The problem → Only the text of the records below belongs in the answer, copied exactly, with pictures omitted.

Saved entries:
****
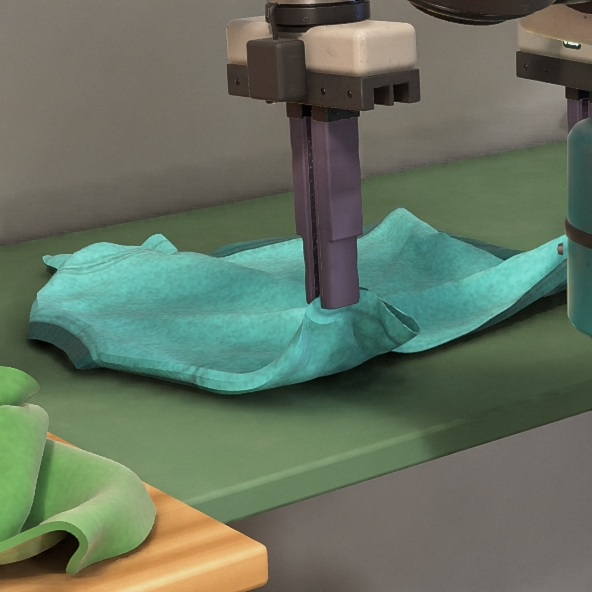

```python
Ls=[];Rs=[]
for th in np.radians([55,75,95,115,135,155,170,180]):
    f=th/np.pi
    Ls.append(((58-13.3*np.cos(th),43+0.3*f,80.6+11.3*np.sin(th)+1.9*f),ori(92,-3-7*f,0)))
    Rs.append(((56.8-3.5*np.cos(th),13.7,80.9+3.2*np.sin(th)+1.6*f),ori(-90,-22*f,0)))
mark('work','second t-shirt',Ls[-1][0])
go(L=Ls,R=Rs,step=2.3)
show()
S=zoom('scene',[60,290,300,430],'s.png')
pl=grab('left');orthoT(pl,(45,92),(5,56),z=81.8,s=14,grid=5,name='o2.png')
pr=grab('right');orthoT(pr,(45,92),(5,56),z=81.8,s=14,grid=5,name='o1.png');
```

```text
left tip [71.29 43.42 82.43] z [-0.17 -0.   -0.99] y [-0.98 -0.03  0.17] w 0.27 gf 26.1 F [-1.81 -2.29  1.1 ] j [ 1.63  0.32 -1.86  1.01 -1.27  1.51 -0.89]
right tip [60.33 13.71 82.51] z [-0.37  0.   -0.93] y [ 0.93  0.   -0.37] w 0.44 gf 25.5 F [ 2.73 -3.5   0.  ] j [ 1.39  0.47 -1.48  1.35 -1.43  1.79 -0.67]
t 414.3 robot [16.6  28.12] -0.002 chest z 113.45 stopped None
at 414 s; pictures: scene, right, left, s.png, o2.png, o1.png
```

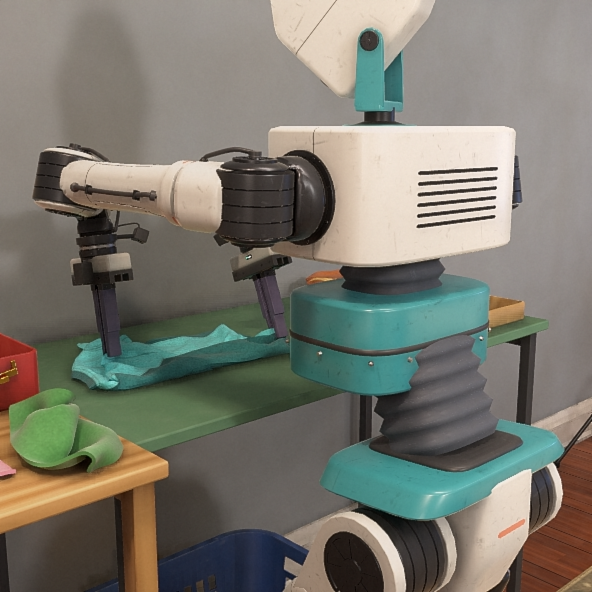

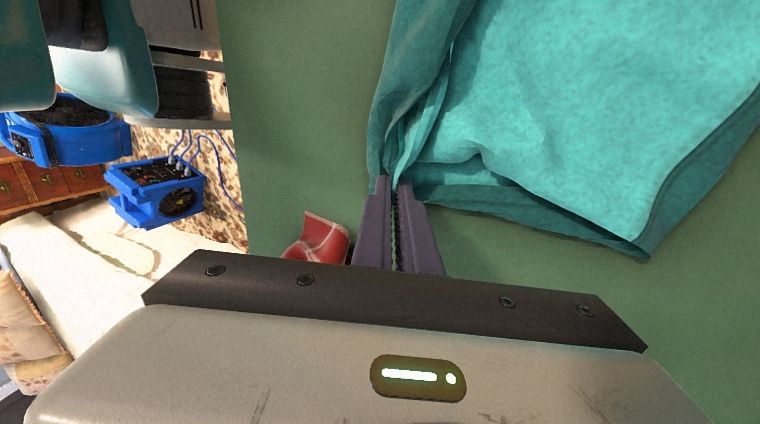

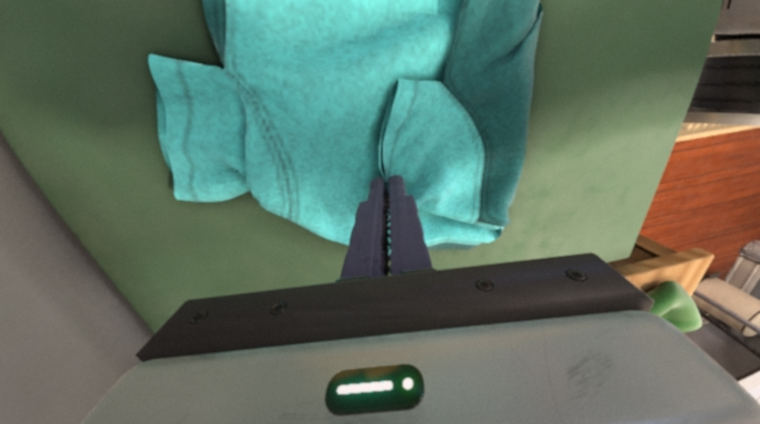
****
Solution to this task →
```python
Ls=[];Rs=[]
for th in np.radians([55,75,95,115,135,155,170,180]):
    f=th/np.pi
    Ls.append(((58-13.3*np.cos(th),43+0.3*f,80.6+11.3*np.sin(th)+1.9*f),ori(92,-3-7*f,0)))
    Rs.append(((56.8-3.5*np.cos(th),13.7,80.9+3.2*np.sin(th)+1.6*f),ori(-90,-22*f,0)))
mark('work','second t-shirt',Ls[-1][0])
go(L=Ls,R=Rs,step=2.3)
show()
S=zoom('scene',[60,290,300,430],'s.png')
pl=grab('left');orthoT(pl,(45,92),(5,56),z=81.8,s=14,grid=5,name='o2.png')
pr=grab('right');orthoT(pr,(45,92),(5,56),z=81.8,s=14,grid=5,name='o1.png');
```

```text
left tip [71.29 43.42 82.43] z [-0.17 -0.   -0.99] y [-0.98 -0.03  0.17] w 0.27 gf 26.1 F [-1.81 -2.29  1.1 ] j [ 1.63  0.32 -1.86  1.01 -1.27  1.51 -0.89]
right tip [60.33 13.71 82.51] z [-0.37  0.   -0.93] y [ 0.93  0.   -0.37] w 0.44 gf 25.5 F [ 2.73 -3.5   0.  ] j [ 1.39  0.47 -1.48  1.35 -1.43  1.79 -0.67]
t 414.3 robot [16.6  28.12] -0.002 chest z 113.45 stopped None
at 414 s; pictures: scene, right, left, s.png, o2.png, o1.png
```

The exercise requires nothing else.